It's not clear from the title I think, but this actually was a multi-year undertaking, "This has been a long process, beginning in 2017".
I made some small contributions to Racket's SSH library personally, and I was happy to consent to relicensing. I think most people who contribute docs/code to projects like this did it because it was something they needed implemented, so it would be counter-productive to ask for it to be removed, IMO.
Two people declined to re-license their contributions to Racket. We therefore removed their contributions and, where appropriate, replaced them with new code and/or documentation.
The GPL relies on copyright as far as I understand.
The two declining authors don't have copyright on the new replacement code, because they didn't write it. So their choice of license can't possibly have any bearing on the license of the rest of the project.
A similar thing happened when the busybox maintainer forked the project to toybox.
busybox is a GPLv2 project (not LPGL), and so all his contributions were licensed as such. But he forked his own code to a Apache 2 License. He is able to do that because he owns the copyright. But of course he can't relicense code to which he doesn't own the copyright.
toybox isn't a derivative work of busybox in that sense. It's just a bunch of code that someone wrote (and automatically gets copyright for), and chose to license in a certain way.

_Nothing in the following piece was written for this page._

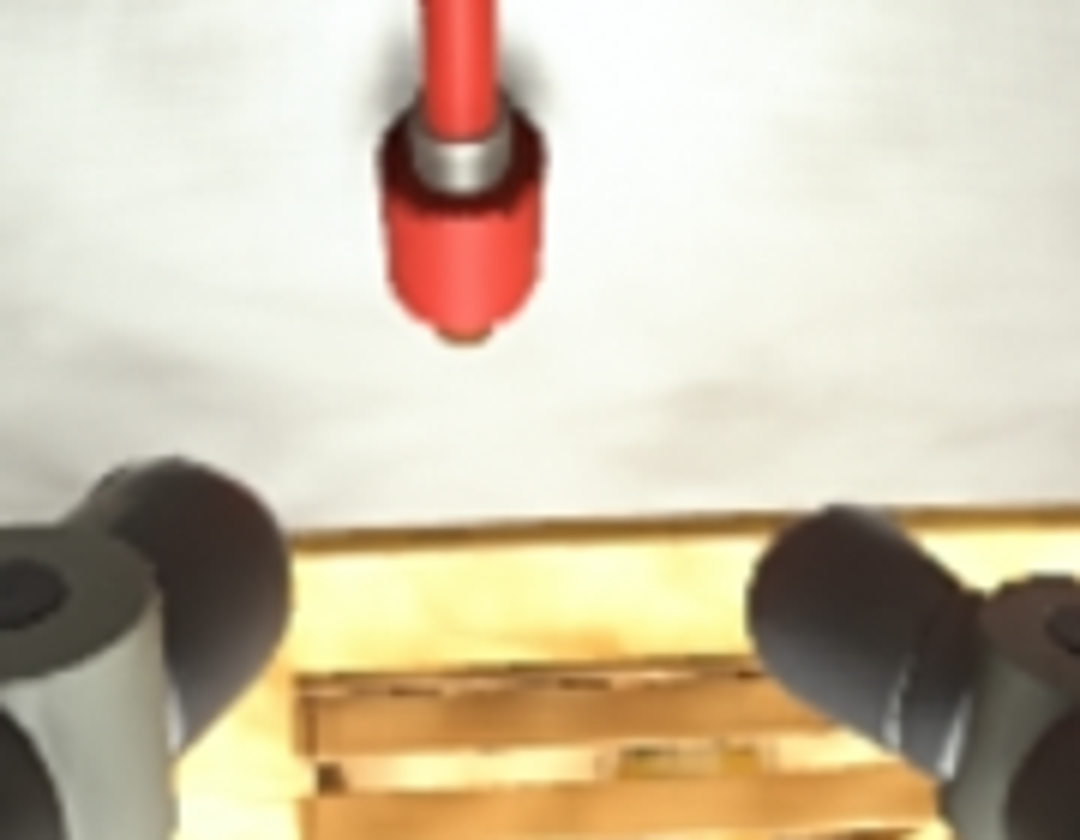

Basically you get the copyright first, then you decide to license it. If it's clearer to think about, the authors could have started a new project called "Zacket" that's not a derivative work of Racket, as long as they own all the copyrights. But the name doesn't matter here, and they can keep using "Racket".

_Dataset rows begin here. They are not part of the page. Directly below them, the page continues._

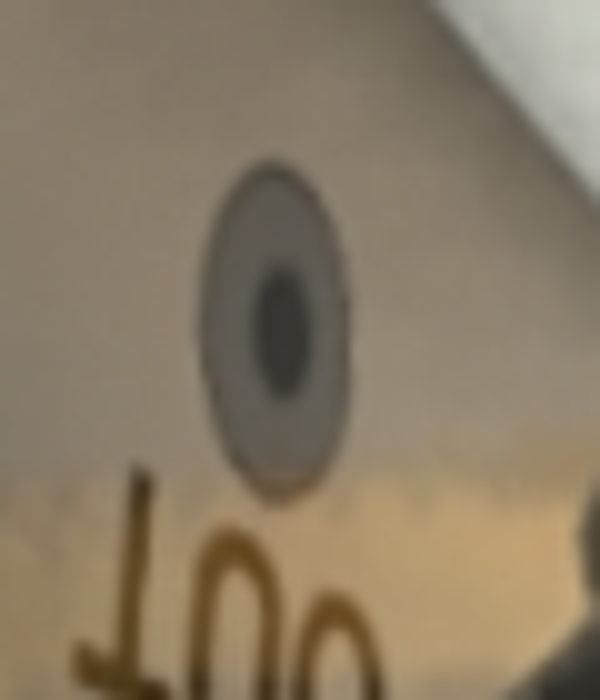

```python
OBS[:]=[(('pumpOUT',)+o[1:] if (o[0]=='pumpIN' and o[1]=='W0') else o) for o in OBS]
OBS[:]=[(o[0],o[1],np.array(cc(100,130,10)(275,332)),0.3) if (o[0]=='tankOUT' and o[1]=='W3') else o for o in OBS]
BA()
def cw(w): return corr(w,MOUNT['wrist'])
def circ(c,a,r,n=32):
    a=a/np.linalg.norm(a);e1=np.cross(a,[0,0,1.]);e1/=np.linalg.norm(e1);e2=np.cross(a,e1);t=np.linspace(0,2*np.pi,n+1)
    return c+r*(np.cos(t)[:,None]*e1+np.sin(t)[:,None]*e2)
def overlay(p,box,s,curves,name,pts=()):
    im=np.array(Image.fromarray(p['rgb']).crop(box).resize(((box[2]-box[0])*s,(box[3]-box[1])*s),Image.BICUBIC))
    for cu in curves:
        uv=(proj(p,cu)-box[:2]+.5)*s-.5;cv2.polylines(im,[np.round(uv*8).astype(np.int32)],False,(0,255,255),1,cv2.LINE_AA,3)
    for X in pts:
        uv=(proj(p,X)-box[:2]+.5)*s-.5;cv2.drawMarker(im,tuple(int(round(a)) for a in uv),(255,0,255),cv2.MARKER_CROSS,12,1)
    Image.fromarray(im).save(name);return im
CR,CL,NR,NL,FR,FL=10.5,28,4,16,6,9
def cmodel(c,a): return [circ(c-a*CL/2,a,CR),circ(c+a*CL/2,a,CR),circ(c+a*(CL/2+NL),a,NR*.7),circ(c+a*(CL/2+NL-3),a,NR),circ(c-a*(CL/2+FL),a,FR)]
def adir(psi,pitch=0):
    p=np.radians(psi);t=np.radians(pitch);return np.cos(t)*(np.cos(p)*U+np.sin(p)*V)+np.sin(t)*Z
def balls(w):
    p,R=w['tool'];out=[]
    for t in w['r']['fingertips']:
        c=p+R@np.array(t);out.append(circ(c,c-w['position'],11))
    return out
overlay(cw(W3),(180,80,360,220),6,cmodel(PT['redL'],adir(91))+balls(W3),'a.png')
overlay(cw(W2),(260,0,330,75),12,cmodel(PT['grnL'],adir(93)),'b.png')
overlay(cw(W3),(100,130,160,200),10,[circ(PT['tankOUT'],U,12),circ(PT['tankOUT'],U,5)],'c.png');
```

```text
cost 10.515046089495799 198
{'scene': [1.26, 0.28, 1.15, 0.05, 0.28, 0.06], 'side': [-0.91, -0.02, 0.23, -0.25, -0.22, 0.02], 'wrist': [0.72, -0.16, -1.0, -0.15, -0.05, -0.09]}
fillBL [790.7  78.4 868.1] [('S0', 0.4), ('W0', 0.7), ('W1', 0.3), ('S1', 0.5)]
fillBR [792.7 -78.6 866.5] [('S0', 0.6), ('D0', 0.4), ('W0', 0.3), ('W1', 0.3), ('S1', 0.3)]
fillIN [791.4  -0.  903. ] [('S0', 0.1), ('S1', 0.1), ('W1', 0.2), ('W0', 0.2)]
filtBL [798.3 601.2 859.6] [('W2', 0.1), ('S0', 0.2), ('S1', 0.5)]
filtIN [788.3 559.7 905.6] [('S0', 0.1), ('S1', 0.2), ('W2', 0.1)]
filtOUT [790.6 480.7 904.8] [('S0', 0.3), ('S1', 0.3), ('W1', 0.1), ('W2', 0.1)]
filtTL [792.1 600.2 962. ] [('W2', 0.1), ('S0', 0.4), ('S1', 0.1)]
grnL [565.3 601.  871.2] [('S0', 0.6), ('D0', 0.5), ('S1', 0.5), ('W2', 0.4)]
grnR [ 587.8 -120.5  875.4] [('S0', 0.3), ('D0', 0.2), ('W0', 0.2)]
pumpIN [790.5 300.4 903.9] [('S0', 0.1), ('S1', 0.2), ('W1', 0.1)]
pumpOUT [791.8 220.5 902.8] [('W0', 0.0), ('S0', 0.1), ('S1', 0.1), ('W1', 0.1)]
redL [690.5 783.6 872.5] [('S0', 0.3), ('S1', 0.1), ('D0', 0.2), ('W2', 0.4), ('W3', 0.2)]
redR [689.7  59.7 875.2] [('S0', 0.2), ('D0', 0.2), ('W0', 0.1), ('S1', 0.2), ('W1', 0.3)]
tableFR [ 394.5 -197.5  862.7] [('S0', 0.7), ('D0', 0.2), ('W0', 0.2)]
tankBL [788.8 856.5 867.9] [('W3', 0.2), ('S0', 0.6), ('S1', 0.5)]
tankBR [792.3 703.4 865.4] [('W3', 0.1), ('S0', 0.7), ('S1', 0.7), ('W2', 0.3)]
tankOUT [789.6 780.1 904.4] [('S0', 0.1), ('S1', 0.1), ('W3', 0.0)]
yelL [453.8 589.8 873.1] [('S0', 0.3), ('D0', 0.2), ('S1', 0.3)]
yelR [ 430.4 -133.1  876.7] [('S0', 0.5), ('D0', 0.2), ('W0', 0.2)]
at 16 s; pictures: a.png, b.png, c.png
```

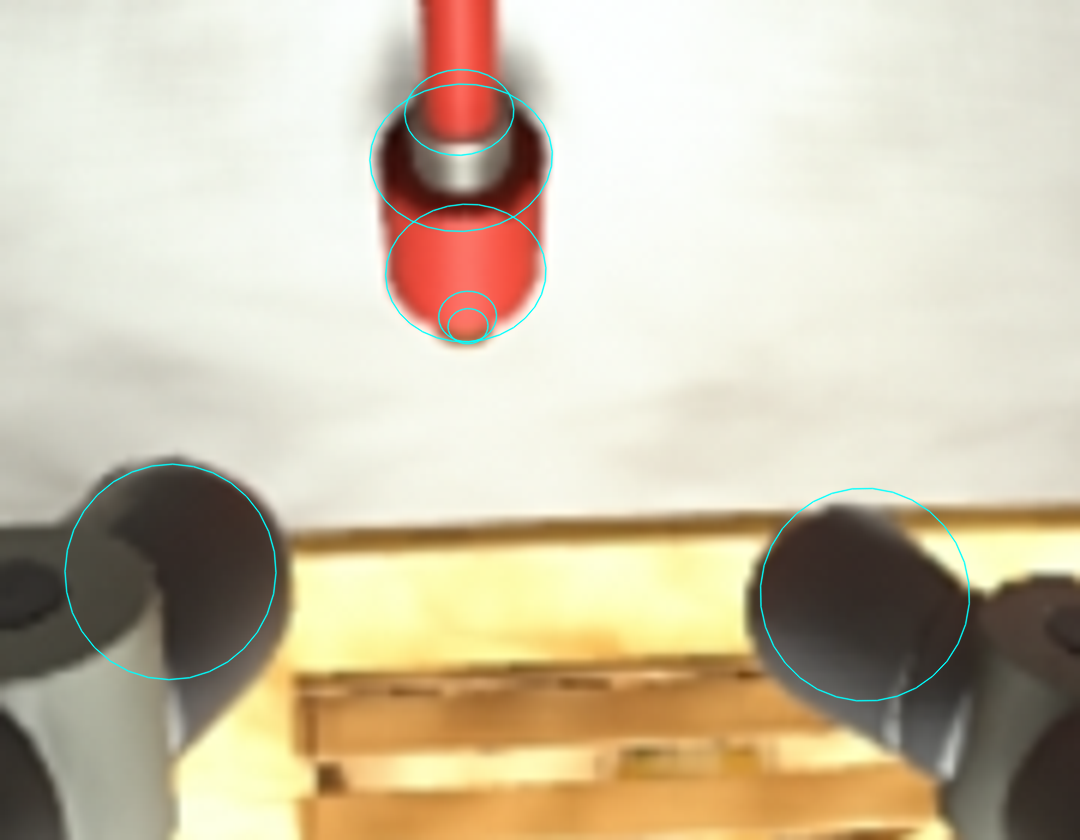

> The two declining authors don't have copyright on the new replacement code, because they didn't write it. So their choice of license can't possibly have any bearing on the license of the rest of the project.
But they influenced the shape of the code.
Imagine if Google loses their upcoming case with Oracle. Any rock thrown into the river will forever taint a codebase unless you can rewind before it was committed or the code is 100% leafy and isolable.
Does Racket use a DVCS? A git checkout involves making a copy of every historical version in addition to the current one, so their code is still being distributed. If a lawyer wanted to make trouble, they could argue that the repository as a whole is a single work and thus must remain on the GPL.
Each version presented by the VCS contains a copy of the GPL.
The GPL for Version 1 (example) would be presented if you checked it out and if you check out Version 2 it's now an Apache 2 license. The license in each case applies to the files in the VCS, a the GPL contains no special case for access to previous or future versions of the same file under it's license under the GPL license, neither does the Apache license and I doubt such a clause would hold water.
Yes, Racket uses Git. Which things are and aren't a derived work of other things is a complicated question which is, for example, the subject of a big lawsuit between Oracle and Google, and I won't pretend to give a final answer here. But we did follow the advice of our attorneys as part of the Software Freedom Conservancy (one of the big benefits of joining SFC is having such attorneys who know about free software copyright law).
IANAL, but pretty much no. GPL covers software that is linked against GPL software or containing any GPL software. Just having a GPLed file present, especially if it is in the past, does not affect anything not depending on the GPLed file. Products routinely ship together with GPLed software without falling under the GPL, as long as the non-GPL program does not depend on the GPL software, doesn't link against it or doesn't use any source under GPL.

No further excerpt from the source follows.